Трудно сказать, какое впечатление произвели на Филиппа Сиднея такие рассуждения и упреки. Его возлюбленная, вынужденная выйти замуж за нелюбимого человека (вдобавок гуляку), уверяла его в своем ответном чувстве, однако вскоре полюбила другого. Обманутый в своих возвышенных надеждах (и к тому времени женившийся по расчету), сэр Филипп намеревался даже отправиться с адмиралом (и пиратом) Дрейком в плавание. Однако вместо этого отбыл сражаться за освобождение Нидерландов от испанского владычества. Он был тяжело ранен в бою и, мучительно, медленно умирая от раны, сохранил присутствие духа и сочинял на смертном одре торжественную оду.
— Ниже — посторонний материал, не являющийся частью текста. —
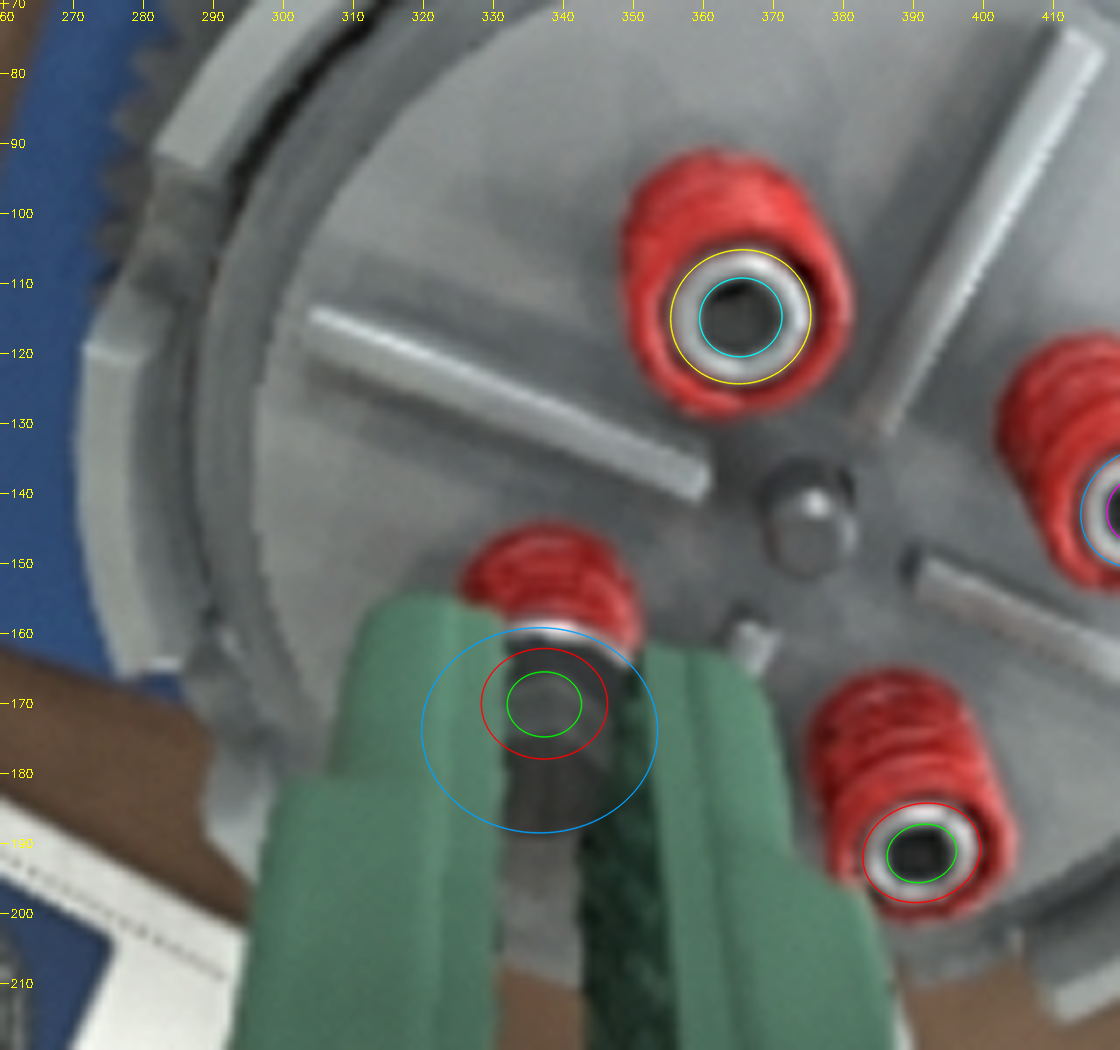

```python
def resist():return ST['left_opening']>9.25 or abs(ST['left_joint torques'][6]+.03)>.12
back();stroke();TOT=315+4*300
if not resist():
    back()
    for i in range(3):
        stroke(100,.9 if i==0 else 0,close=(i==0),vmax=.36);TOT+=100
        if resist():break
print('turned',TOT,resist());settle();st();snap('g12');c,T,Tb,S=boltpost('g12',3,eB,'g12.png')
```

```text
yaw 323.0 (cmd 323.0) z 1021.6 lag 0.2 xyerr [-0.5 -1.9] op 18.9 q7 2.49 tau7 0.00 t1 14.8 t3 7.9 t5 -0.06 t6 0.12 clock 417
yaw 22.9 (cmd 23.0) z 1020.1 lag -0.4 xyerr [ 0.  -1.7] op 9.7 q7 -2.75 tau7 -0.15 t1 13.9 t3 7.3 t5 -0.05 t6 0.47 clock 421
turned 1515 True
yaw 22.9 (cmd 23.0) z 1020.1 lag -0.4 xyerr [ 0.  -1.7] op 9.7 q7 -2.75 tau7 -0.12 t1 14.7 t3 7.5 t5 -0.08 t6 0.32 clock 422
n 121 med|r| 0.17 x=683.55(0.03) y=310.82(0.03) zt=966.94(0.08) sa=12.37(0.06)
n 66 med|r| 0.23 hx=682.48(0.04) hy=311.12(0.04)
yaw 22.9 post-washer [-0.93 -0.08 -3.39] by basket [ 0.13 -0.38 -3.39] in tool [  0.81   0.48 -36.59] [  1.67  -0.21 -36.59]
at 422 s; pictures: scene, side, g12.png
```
Мучимый жаждой, он отказался от фляжки с водой в пользу раненого солдата, сказав, что тому вода нужнее.
Несмотря на дружбу с подобными благородными, утонченными натурами, Бруно был, в общем, очень невысокого мнения о лондонцах. Его одинаково сильно возмущали и самодовольные ученые педанты и «значительная часть черни», отличающаяся грубостью нравов.
Лондонская толпа, по словам Бруно, очень неприязненно относилась к чужеземцам (в отличие от высшего света). Малейшая уличная стычка — и тотчас несколько лондонцев вооружаются дубинками, чтобы проучить иностранца. На улице, того и гляди, получишь толчок или увесистые тумаки. Горожане выглядят закоренелыми грубиянами.
Тут, пожалуй, Бруно был не вполне справедлив. Показателен эпизод, рассказанный им. Однажды вечером, направляясь на званый обед, он вместе со спутниками нанял две лодки. Посудины были дряхлы, кормчие нерадивы. Вскоре пришлось высадиться на берег: лодочники не согласились плыть дальше своего причала. И что же? Пришлось не только расплатиться с ними, но и поблагодарить их. «Здесь нельзя поступать иначе, — поясняет Бруно, — чтобы не получить неприятности от подобных каналий».
А плохо ли, если простой лондонский люд отличался таким чувством собственного достоинства? Хотя порой их патриотизм переходил в чванство. Желая похвалить иностранца, искренне сокрушались: «Как жаль, что вы не англичанин!»
О культурном уровне средних лондонцев последней четверти XVI века вернее, пожалуй, судить не по критическим высказываниям Бруно, а, например, по пьесам Шекспира. Конечно, великий драматург не стремился стать «зеркалом своей эпохи». Зато он, что называется, работал на публику: сочинял пьесы, которые пользовались успехом у лондонских обывателей.